This early poem by Clark Ashton Smith (CAS) was unpublished in his lifetime, and is not available on The Eldritch Dark, so here's the complete text:
He seemed, in implicit deeper night
Of cypress, and the glade of cedarn gloom,
A shadow come from catacomb or tomb,
The shade of midnight's subterranean might
Upthrown to strengthen darkness, and affright,
Light's rear and remnant, and defer the doom
Of phantoms--ere the haled dawn relume
The woodland fanes of Hecatean rite.
When half the conclave of the glooms was gone,
Gigantical I saw his form define,
and sombre on the sun's eternal ways;
And fantoms languid in the night's decline,
Were, thinnest mist-ranks paling tow'rd the dawn,
O'er the black tarns of his abhorrent gaze.

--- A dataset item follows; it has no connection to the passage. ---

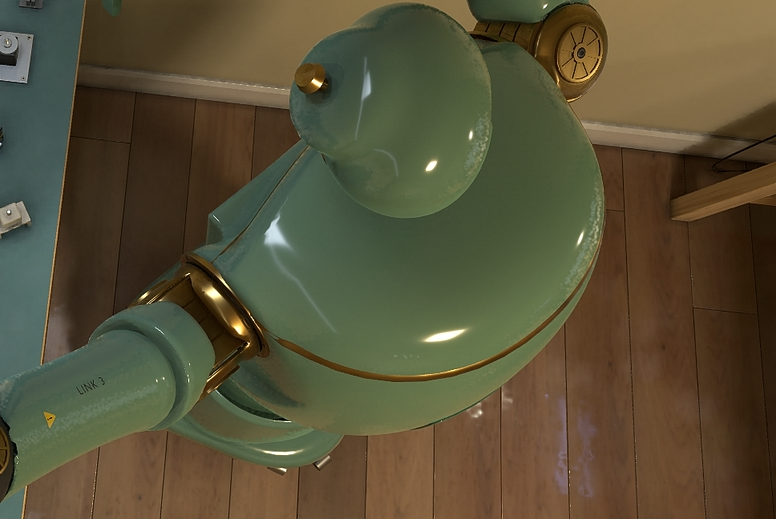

CAS is sometimes accused of using a vocabulary that leans towards the archaic and the obscure. In general, I disagree with that assessment, since it seeks to deny the rich possibilities of the English language, a vein that CAS usually exploited with outstanding results.
However, the "The Ghoul" is a case where CAS did indeed go a bit over the edge. A phrase like "haled dawn relume" is just awkward, and despite the lush vocabulary, the image that CAS paints of this ghoul is rather vague at best. So I can't say I'm surprised that CAS chose not to publish these particular lines.